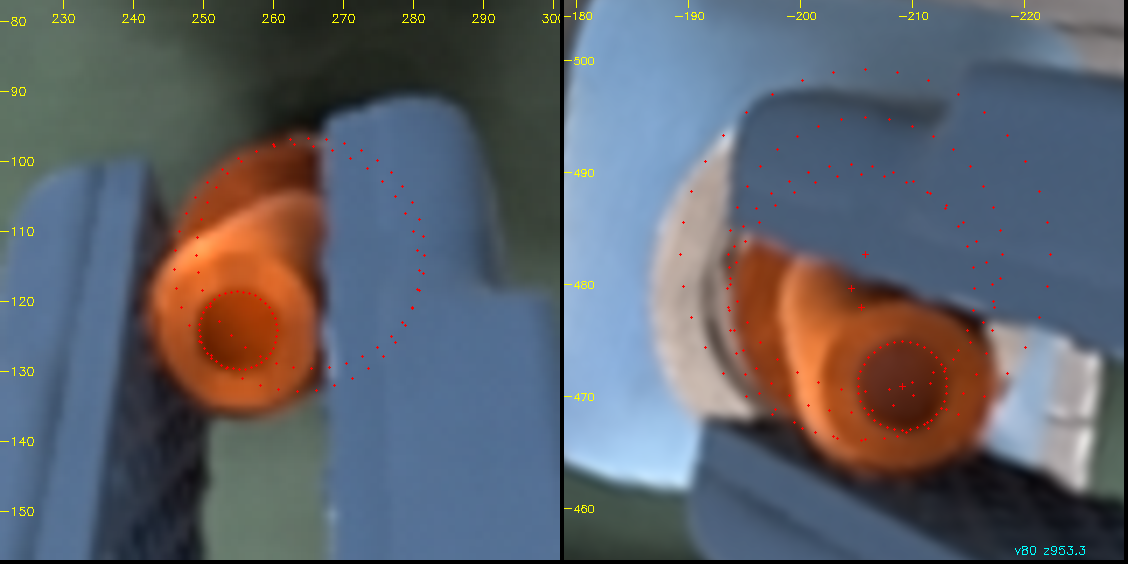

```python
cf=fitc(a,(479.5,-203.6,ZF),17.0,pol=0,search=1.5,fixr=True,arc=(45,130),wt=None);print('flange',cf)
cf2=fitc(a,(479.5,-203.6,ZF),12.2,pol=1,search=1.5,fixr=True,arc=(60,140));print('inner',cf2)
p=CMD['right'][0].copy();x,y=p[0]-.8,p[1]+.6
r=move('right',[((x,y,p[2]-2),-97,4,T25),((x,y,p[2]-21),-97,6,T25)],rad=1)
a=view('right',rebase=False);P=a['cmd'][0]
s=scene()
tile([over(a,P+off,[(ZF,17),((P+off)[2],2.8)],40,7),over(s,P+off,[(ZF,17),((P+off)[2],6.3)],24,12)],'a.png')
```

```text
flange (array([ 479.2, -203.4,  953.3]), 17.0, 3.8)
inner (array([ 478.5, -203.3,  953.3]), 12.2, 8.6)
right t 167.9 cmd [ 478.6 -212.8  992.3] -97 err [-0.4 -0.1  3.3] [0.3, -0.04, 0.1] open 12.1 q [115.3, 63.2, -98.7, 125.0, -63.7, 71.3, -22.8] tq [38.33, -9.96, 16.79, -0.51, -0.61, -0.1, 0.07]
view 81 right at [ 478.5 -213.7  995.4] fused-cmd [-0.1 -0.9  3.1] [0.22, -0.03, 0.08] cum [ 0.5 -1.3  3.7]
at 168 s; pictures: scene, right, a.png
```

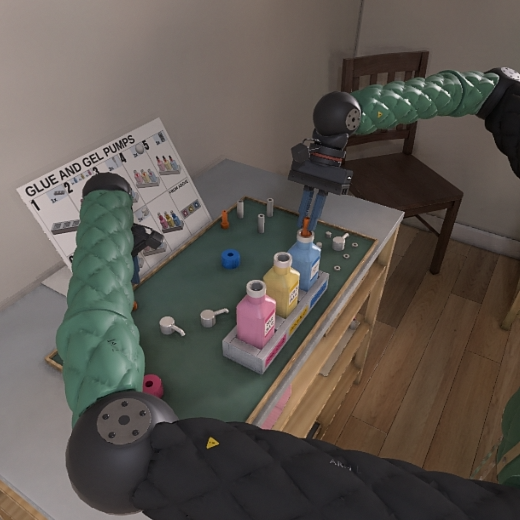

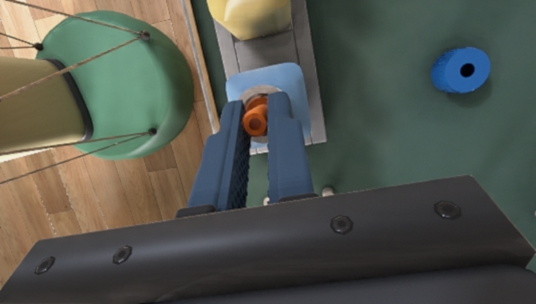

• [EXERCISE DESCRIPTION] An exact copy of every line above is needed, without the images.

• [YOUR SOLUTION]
```python
cf=fitc(a,(479.5,-203.6,ZF),17.0,pol=0,search=1.5,fixr=True,arc=(45,130),wt=None);print('flange',cf)
cf2=fitc(a,(479.5,-203.6,ZF),12.2,pol=1,search=1.5,fixr=True,arc=(60,140));print('inner',cf2)
p=CMD['right'][0].copy();x,y=p[0]-.8,p[1]+.6
r=move('right',[((x,y,p[2]-2),-97,4,T25),((x,y,p[2]-21),-97,6,T25)],rad=1)
a=view('right',rebase=False);P=a['cmd'][0]
s=scene()
tile([over(a,P+off,[(ZF,17),((P+off)[2],2.8)],40,7),over(s,P+off,[(ZF,17),((P+off)[2],6.3)],24,12)],'a.png')
```

```text
flange (array([ 479.2, -203.4,  953.3]), 17.0, 3.8)
inner (array([ 478.5, -203.3,  953.3]), 12.2, 8.6)
right t 167.9 cmd [ 478.6 -212.8  992.3] -97 err [-0.4 -0.1  3.3] [0.3, -0.04, 0.1] open 12.1 q [115.3, 63.2, -98.7, 125.0, -63.7, 71.3, -22.8] tq [38.33, -9.96, 16.79, -0.51, -0.61, -0.1, 0.07]
view 81 right at [ 478.5 -213.7  995.4] fused-cmd [-0.1 -0.9  3.1] [0.22, -0.03, 0.08] cum [ 0.5 -1.3  3.7]
at 168 s; pictures: scene, right, a.png
```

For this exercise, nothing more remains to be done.